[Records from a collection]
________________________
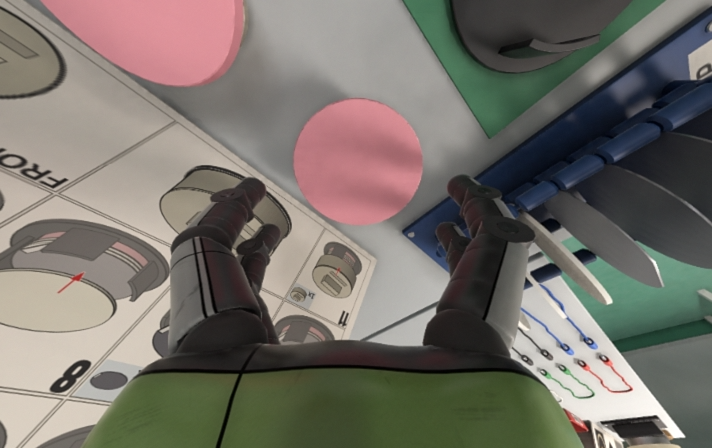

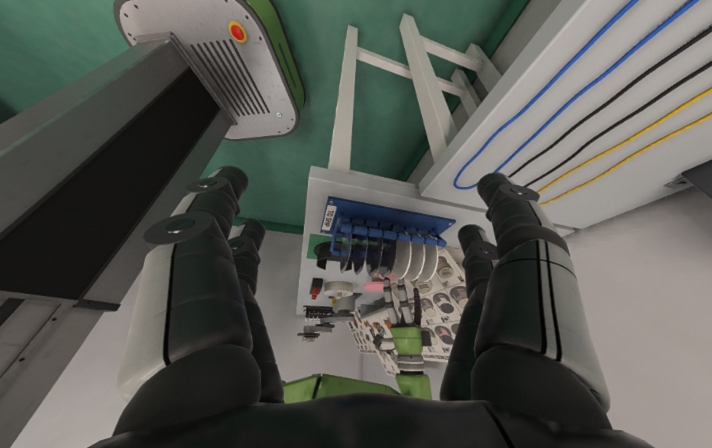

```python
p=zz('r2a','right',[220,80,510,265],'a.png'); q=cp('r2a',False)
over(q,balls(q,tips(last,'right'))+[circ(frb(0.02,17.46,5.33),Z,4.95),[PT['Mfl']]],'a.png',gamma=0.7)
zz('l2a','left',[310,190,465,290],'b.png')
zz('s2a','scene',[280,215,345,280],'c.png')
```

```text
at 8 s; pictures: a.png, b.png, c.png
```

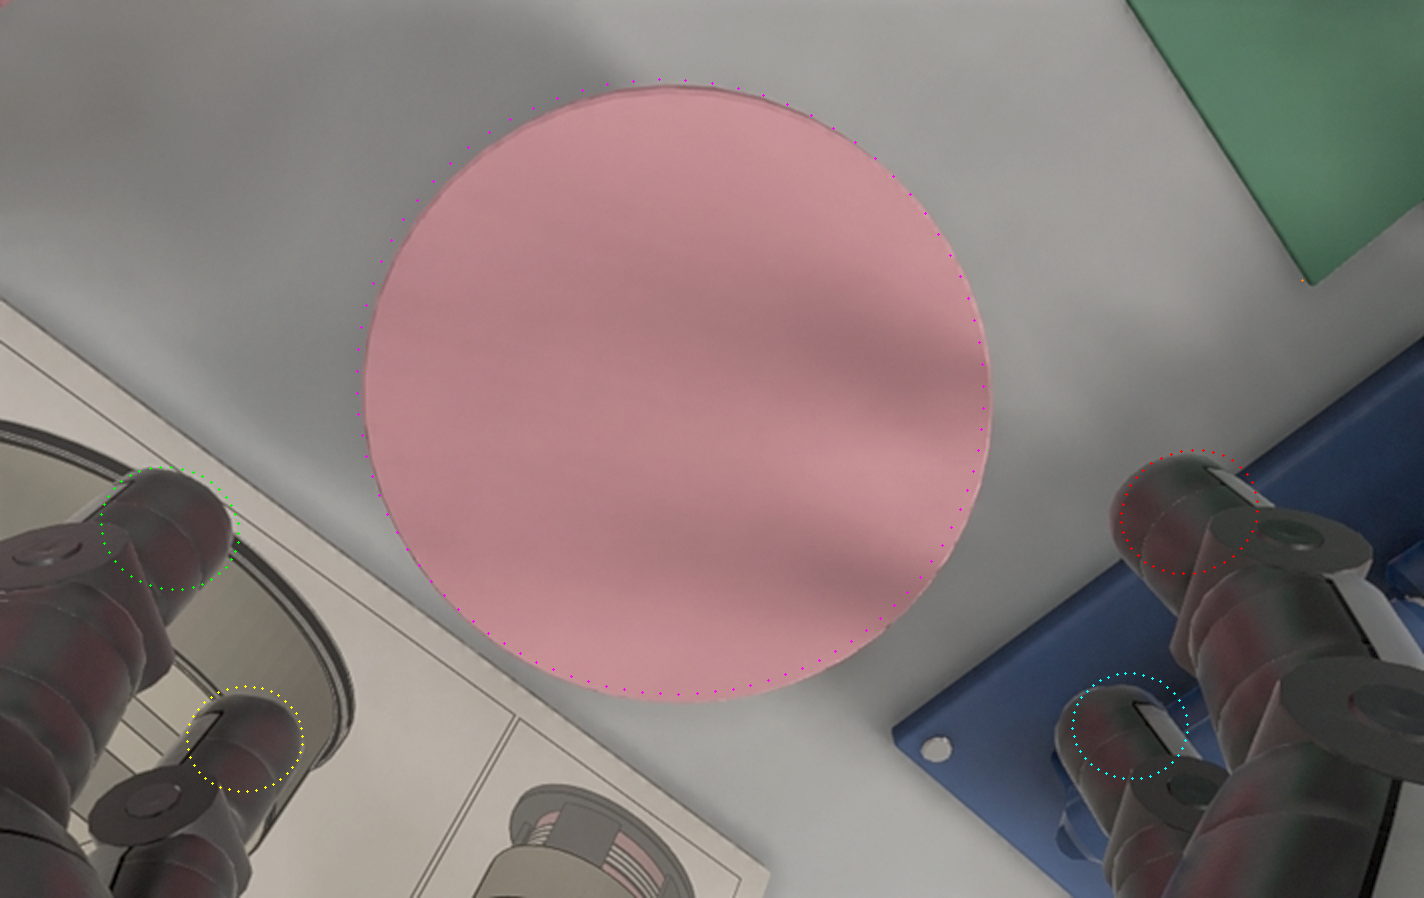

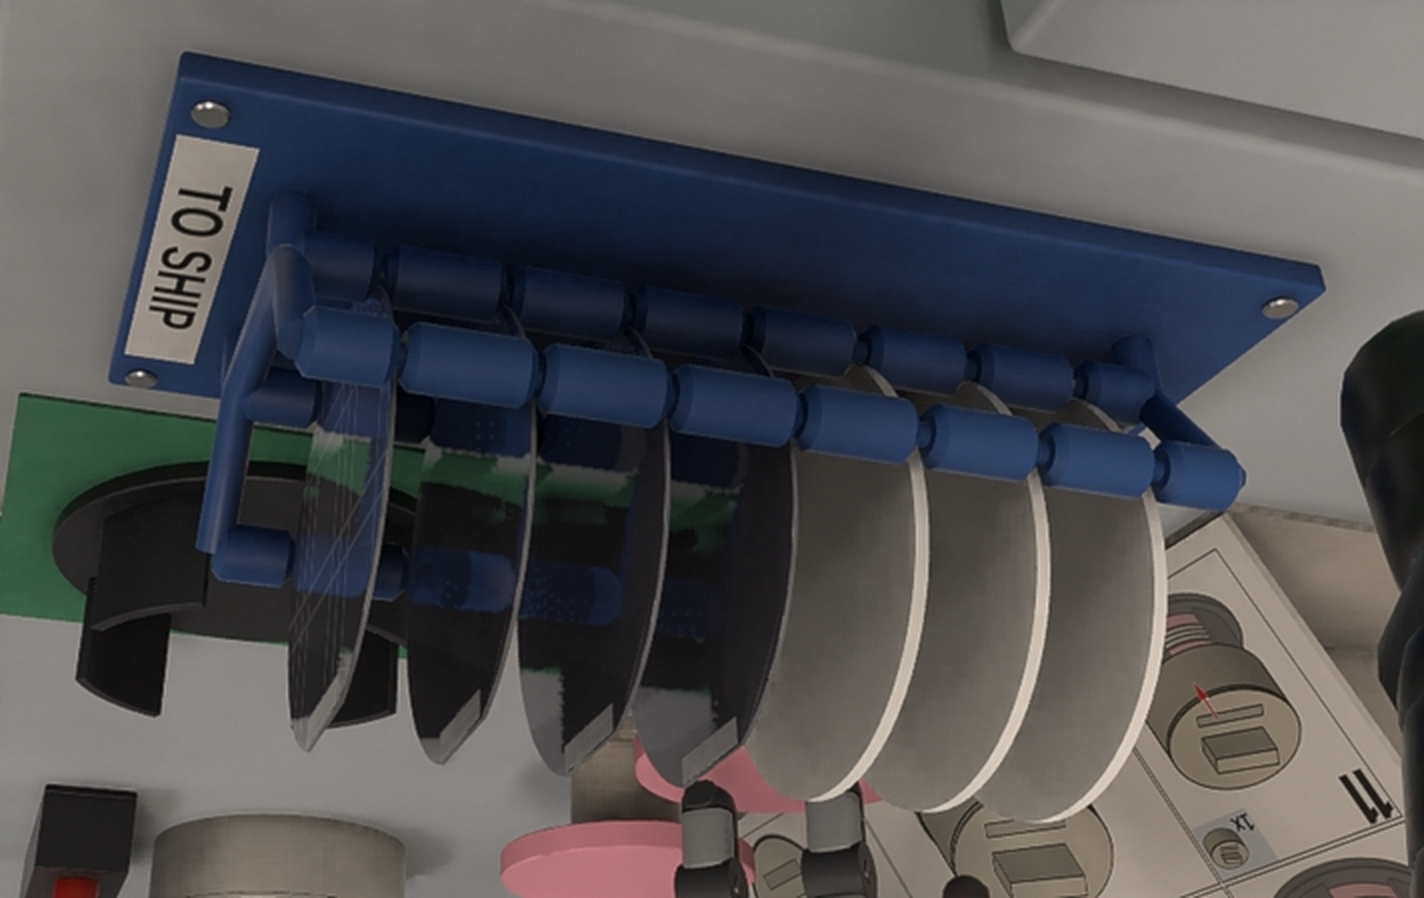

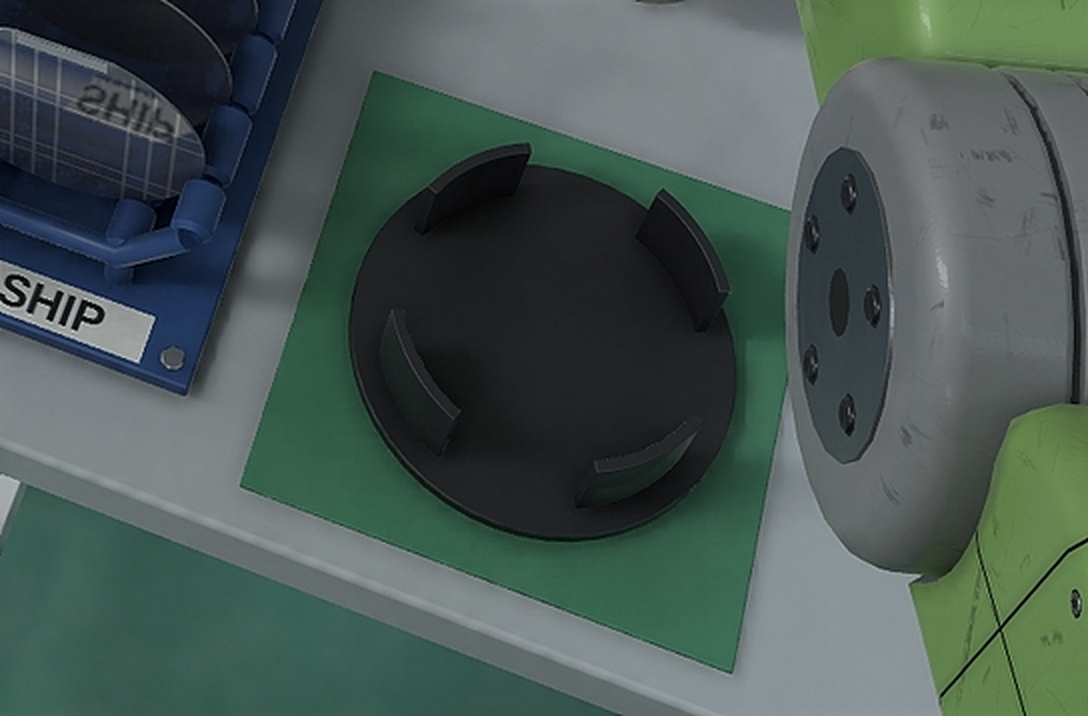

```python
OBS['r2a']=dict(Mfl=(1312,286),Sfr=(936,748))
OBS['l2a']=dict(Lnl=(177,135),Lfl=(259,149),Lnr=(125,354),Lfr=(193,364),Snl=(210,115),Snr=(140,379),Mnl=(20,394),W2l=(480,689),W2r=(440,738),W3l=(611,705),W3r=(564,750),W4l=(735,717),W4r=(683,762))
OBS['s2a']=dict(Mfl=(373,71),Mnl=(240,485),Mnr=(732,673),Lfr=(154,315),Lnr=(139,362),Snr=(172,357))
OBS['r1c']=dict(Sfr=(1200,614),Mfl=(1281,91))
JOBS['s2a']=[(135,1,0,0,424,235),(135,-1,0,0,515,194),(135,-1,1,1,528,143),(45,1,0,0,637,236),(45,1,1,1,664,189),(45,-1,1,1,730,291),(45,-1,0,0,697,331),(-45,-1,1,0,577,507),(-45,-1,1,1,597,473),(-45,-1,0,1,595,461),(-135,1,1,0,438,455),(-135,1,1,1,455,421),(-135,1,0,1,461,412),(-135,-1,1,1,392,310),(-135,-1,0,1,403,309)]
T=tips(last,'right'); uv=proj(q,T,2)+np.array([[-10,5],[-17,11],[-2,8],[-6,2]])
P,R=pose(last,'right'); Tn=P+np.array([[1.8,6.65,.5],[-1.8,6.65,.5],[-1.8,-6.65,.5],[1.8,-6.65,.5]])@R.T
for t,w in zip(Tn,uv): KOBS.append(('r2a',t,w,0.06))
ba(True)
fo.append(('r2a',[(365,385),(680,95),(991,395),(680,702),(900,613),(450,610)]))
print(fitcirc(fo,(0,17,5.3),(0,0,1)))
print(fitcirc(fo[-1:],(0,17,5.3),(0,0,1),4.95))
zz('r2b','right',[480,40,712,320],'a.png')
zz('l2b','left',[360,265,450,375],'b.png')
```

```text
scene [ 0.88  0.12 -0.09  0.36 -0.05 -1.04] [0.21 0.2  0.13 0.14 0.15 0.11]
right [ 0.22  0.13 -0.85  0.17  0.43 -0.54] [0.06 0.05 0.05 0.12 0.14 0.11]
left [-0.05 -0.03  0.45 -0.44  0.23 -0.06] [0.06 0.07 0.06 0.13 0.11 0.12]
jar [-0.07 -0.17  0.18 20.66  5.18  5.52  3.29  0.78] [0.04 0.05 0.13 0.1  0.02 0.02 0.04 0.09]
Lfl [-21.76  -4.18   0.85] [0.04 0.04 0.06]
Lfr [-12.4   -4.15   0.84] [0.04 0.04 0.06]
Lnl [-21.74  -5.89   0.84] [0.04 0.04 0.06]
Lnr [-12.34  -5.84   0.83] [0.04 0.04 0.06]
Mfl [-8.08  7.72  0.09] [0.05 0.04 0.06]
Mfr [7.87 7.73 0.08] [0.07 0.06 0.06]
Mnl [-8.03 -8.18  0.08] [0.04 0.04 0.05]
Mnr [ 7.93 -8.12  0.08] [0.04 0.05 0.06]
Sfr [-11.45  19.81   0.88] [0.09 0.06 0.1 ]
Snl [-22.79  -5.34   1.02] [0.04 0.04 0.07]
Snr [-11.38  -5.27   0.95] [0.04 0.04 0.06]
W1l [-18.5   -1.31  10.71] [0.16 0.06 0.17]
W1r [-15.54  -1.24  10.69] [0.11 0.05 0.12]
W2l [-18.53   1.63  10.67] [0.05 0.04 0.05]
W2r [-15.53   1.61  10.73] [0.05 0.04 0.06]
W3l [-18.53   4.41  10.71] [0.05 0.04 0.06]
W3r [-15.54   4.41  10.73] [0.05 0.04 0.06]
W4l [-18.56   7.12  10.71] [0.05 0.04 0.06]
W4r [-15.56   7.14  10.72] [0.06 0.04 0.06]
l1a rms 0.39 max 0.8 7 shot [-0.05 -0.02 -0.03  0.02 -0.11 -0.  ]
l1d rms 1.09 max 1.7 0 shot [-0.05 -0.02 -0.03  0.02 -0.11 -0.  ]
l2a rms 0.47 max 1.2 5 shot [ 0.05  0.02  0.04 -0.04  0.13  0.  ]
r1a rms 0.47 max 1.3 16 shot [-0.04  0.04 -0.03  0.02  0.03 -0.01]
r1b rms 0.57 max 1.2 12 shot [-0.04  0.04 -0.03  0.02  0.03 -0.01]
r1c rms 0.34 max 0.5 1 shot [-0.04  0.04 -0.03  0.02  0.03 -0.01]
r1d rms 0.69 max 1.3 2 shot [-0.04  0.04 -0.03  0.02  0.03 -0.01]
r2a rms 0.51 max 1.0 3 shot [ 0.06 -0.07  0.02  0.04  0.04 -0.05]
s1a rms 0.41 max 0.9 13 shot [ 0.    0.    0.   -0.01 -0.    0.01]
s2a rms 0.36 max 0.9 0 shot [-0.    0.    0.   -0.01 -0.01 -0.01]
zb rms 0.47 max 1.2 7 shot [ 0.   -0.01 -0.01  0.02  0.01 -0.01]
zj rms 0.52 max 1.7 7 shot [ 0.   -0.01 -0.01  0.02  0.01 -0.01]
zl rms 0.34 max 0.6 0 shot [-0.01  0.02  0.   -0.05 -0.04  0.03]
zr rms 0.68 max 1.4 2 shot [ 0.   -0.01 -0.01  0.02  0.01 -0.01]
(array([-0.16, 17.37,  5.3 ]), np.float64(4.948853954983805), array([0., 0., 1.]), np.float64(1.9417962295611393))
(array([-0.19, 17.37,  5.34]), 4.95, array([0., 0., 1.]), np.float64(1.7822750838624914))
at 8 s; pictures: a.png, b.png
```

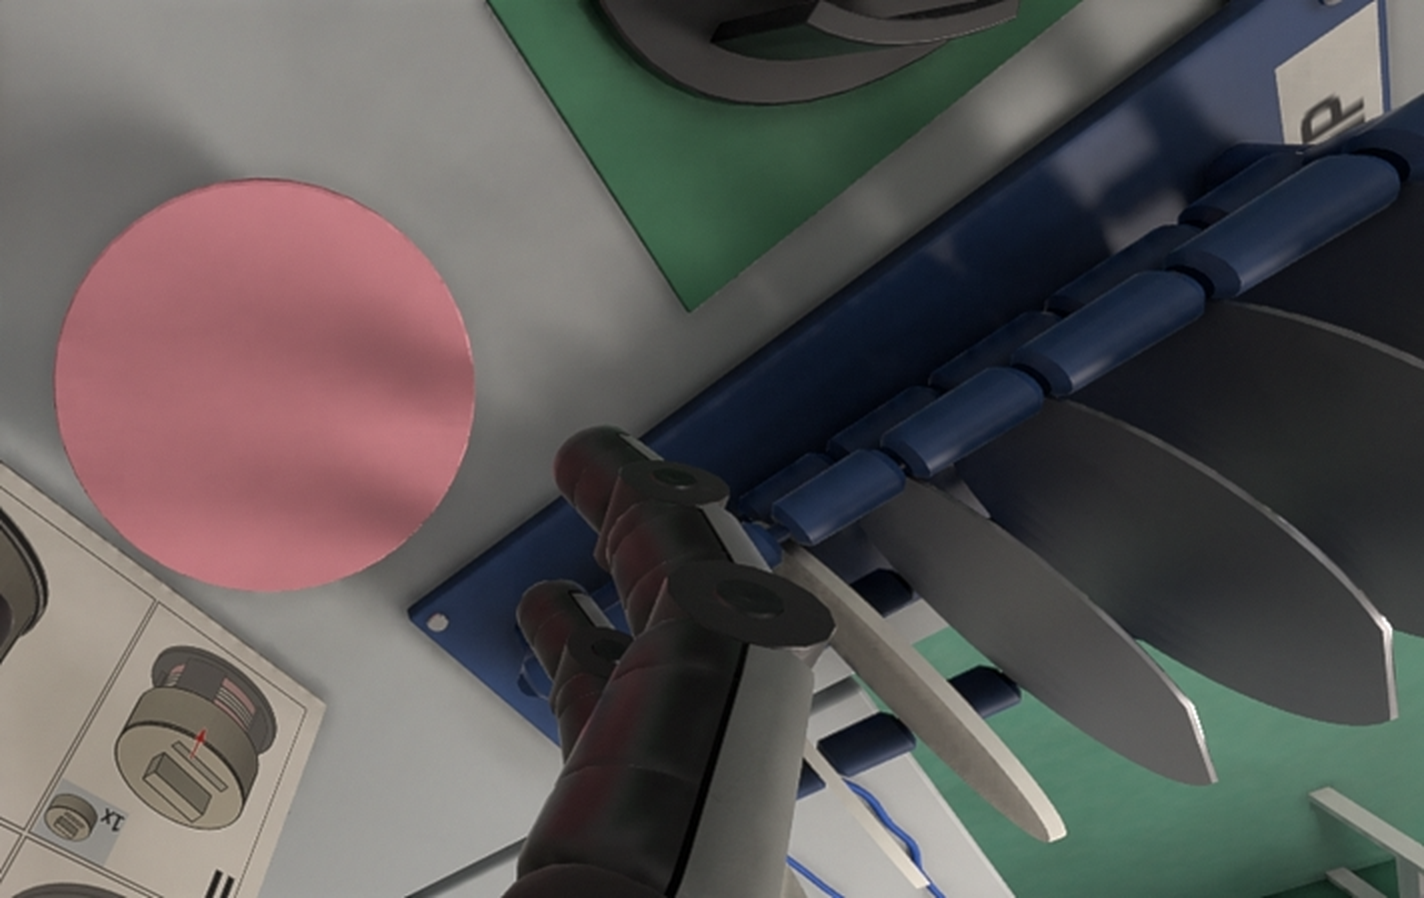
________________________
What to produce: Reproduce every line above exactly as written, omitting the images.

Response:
```python
p=zz('r2a','right',[220,80,510,265],'a.png'); q=cp('r2a',False)
over(q,balls(q,tips(last,'right'))+[circ(frb(0.02,17.46,5.33),Z,4.95),[PT['Mfl']]],'a.png',gamma=0.7)
zz('l2a','left',[310,190,465,290],'b.png')
zz('s2a','scene',[280,215,345,280],'c.png')
```

```text
at 8 s; pictures: a.png, b.png, c.png
```




```python
OBS['r2a']=dict(Mfl=(1312,286),Sfr=(936,748))
OBS['l2a']=dict(Lnl=(177,135),Lfl=(259,149),Lnr=(125,354),Lfr=(193,364),Snl=(210,115),Snr=(140,379),Mnl=(20,394),W2l=(480,689),W2r=(440,738),W3l=(611,705),W3r=(564,750),W4l=(735,717),W4r=(683,762))
OBS['s2a']=dict(Mfl=(373,71),Mnl=(240,485),Mnr=(732,673),Lfr=(154,315),Lnr=(139,362),Snr=(172,357))
OBS['r1c']=dict(Sfr=(1200,614),Mfl=(1281,91))
JOBS['s2a']=[(135,1,0,0,424,235),(135,-1,0,0,515,194),(135,-1,1,1,528,143),(45,1,0,0,637,236),(45,1,1,1,664,189),(45,-1,1,1,730,291),(45,-1,0,0,697,331),(-45,-1,1,0,577,507),(-45,-1,1,1,597,473),(-45,-1,0,1,595,461),(-135,1,1,0,438,455),(-135,1,1,1,455,421),(-135,1,0,1,461,412),(-135,-1,1,1,392,310),(-135,-1,0,1,403,309)]
T=tips(last,'right'); uv=proj(q,T,2)+np.array([[-10,5],[-17,11],[-2,8],[-6,2]])
P,R=pose(last,'right'); Tn=P+np.array([[1.8,6.65,.5],[-1.8,6.65,.5],[-1.8,-6.65,.5],[1.8,-6.65,.5]])@R.T
for t,w in zip(Tn,uv): KOBS.append(('r2a',t,w,0.06))
ba(True)
fo.append(('r2a',[(365,385),(680,95),(991,395),(680,702),(900,613),(450,610)]))
print(fitcirc(fo,(0,17,5.3),(0,0,1)))
print(fitcirc(fo[-1:],(0,17,5.3),(0,0,1),4.95))
zz('r2b','right',[480,40,712,320],'a.png')
zz('l2b','left',[360,265,450,375],'b.png')
```

```text
scene [ 0.88  0.12 -0.09  0.36 -0.05 -1.04] [0.21 0.2  0.13 0.14 0.15 0.11]
right [ 0.22  0.13 -0.85  0.17  0.43 -0.54] [0.06 0.05 0.05 0.12 0.14 0.11]
left [-0.05 -0.03  0.45 -0.44  0.23 -0.06] [0.06 0.07 0.06 0.13 0.11 0.12]
jar [-0.07 -0.17  0.18 20.66  5.18  5.52  3.29  0.78] [0.04 0.05 0.13 0.1  0.02 0.02 0.04 0.09]
Lfl [-21.76  -4.18   0.85] [0.04 0.04 0.06]
Lfr [-12.4   -4.15   0.84] [0.04 0.04 0.06]
Lnl [-21.74  -5.89   0.84] [0.04 0.04 0.06]
Lnr [-12.34  -5.84   0.83] [0.04 0.04 0.06]
Mfl [-8.08  7.72  0.09] [0.05 0.04 0.06]
Mfr [7.87 7.73 0.08] [0.07 0.06 0.06]
Mnl [-8.03 -8.18  0.08] [0.04 0.04 0.05]
Mnr [ 7.93 -8.12  0.08] [0.04 0.05 0.06]
Sfr [-11.45  19.81   0.88] [0.09 0.06 0.1 ]
Snl [-22.79  -5.34   1.02] [0.04 0.04 0.07]
Snr [-11.38  -5.27   0.95] [0.04 0.04 0.06]
W1l [-18.5   -1.31  10.71] [0.16 0.06 0.17]
W1r [-15.54  -1.24  10.69] [0.11 0.05 0.12]
W2l [-18.53   1.63  10.67] [0.05 0.04 0.05]
W2r [-15.53   1.61  10.73] [0.05 0.04 0.06]
W3l [-18.53   4.41  10.71] [0.05 0.04 0.06]
W3r [-15.54   4.41  10.73] [0.05 0.04 0.06]
W4l [-18.56   7.12  10.71] [0.05 0.04 0.06]
W4r [-15.56   7.14  10.72] [0.06 0.04 0.06]
l1a rms 0.39 max 0.8 7 shot [-0.05 -0.02 -0.03  0.02 -0.11 -0.  ]
l1d rms 1.09 max 1.7 0 shot [-0.05 -0.02 -0.03  0.02 -0.11 -0.  ]
l2a rms 0.47 max 1.2 5 shot [ 0.05  0.02  0.04 -0.04  0.13  0.  ]
r1a rms 0.47 max 1.3 16 shot [-0.04  0.04 -0.03  0.02  0.03 -0.01]
r1b rms 0.57 max 1.2 12 shot [-0.04  0.04 -0.03  0.02  0.03 -0.01]
r1c rms 0.34 max 0.5 1 shot [-0.04  0.04 -0.03  0.02  0.03 -0.01]
r1d rms 0.69 max 1.3 2 shot [-0.04  0.04 -0.03  0.02  0.03 -0.01]
r2a rms 0.51 max 1.0 3 shot [ 0.06 -0.07  0.02  0.04  0.04 -0.05]
s1a rms 0.41 max 0.9 13 shot [ 0.    0.    0.   -0.01 -0.    0.01]
s2a rms 0.36 max 0.9 0 shot [-0.    0.    0.   -0.01 -0.01 -0.01]
zb rms 0.47 max 1.2 7 shot [ 0.   -0.01 -0.01  0.02  0.01 -0.01]
zj rms 0.52 max 1.7 7 shot [ 0.   -0.01 -0.01  0.02  0.01 -0.01]
zl rms 0.34 max 0.6 0 shot [-0.01  0.02  0.   -0.05 -0.04  0.03]
zr rms 0.68 max 1.4 2 shot [ 0.   -0.01 -0.01  0.02  0.01 -0.01]
(array([-0.16, 17.37,  5.3 ]), np.float64(4.948853954983805), array([0., 0., 1.]), np.float64(1.9417962295611393))
(array([-0.19, 17.37,  5.34]), 4.95, array([0., 0., 1.]), np.float64(1.7822750838624914))
at 8 s; pictures: a.png, b.png
```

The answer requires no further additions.